To beat his old school, Johnson will either have to outplay his former backup, the 6-2, 172-pound Nussmeier (329 passing yards in four games in 2021); or Arizona State transfer Daniels, a 6-3, 185-pound senior who ran for 710 yards and six touchdowns last season for ASU but also threw as many interceptions as touchdowns (10 each).
Coaching hot seat
With 10 of the 14 SEC head men having been at their current jobs for three years or less, there does not appear to be much heat under coaching seats in the league in 2022.
With one exception.
Unless the head man at Auburn is coming off a national championship season, he should likely always be considered to have a rather tenuous hold on his job at a school where coaching intrigue always seems to be churning.
Though set to begin only his second season at Auburn, Bryan Harsin is already feeling the heat.
In his first year leading the Tigers, Harsin directed Auburn (6-7) to its first losing season since 2012.
A potential season-altering upset of archrival Alabama got away when the Tigers surrendered a last-gasp, 98-yard, game-tying TD drive to the Tide that led to a four-overtime loss.
Then came an offseason filled with turmoil, marked by player and coaching defections that led to the university retaining a Birmingham law firm to investigate its football program.
Harsin managed to survive all that to return for year two at Auburn. But such a contentious offseason would not seem a great setup for the kind of “bounce-back” season the coach needs.
Unlucky four
As the Southeastern Conference is currently structured for football, there are two, seven-team divisions. The way league scheduling is presently conducted, each team plays all the others in their division; plays one permanent opponent from the opposite division every year; and then one rotating foe from the other division.
What that means every year is that there are four teams that have to play both league titans Alabama and Georgia. This year’s unlucky four include:
From the SEC West:
▪ Auburn plays the power duo every year, with the Bulldogs being the Tigers’ permanent inter-division foe from the SEC East.

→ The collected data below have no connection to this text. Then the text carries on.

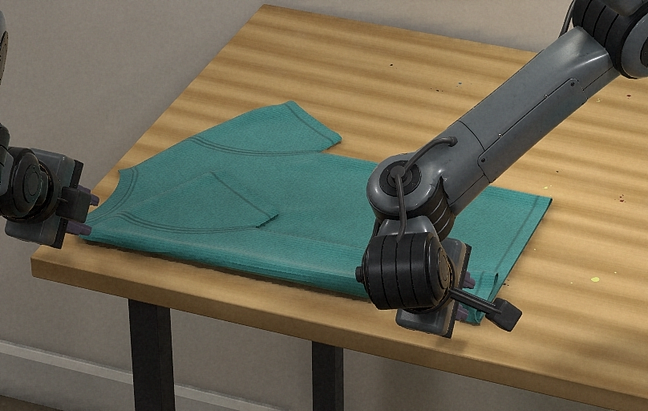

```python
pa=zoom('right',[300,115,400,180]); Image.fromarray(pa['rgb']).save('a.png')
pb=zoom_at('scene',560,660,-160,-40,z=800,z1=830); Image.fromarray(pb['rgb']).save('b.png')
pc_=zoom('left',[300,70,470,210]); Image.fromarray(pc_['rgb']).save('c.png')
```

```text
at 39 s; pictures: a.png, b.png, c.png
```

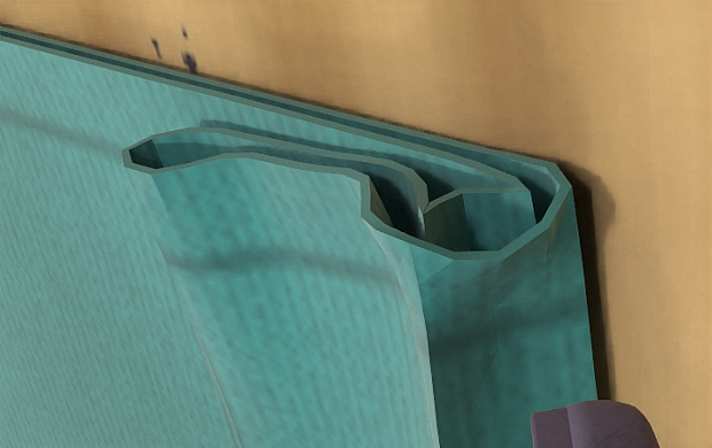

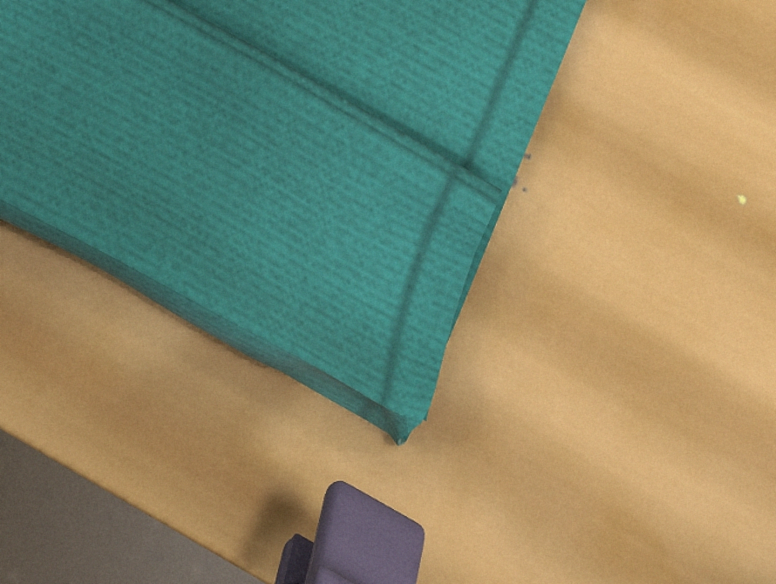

▪ Mississippi State this year draws Georgia as its rotating opponent from the East.
From the SEC East:
▪ Tennessee plays the power duo every year, with the Crimson Tide being the Volunteers’ permanent inter-division foe for the SEC West.
▪ Vanderbilt this year draws Alabama as its rotating opponent from the West.
Of the “Unlucky Four,” the most intriguing might be Mississippi State. Mike Leach’s Bulldogs are not getting much preseason love, picked sixth in the West by the assembled reporters at SEC Media Days.
Yet State returns more starters (17) than anyone in the SEC off of last season’s 7-6 team.
Predictions
▪ No one in the SEC will have anything for Georgia and Alabama.
▪ The Bulldogs will win the SEC East, the Crimson Tide will win the SEC West.
▪ Alabama will beat Georgia in the SEC championship game.
▪ Alabama will beat Ohio State in the College Football Playoff championship game.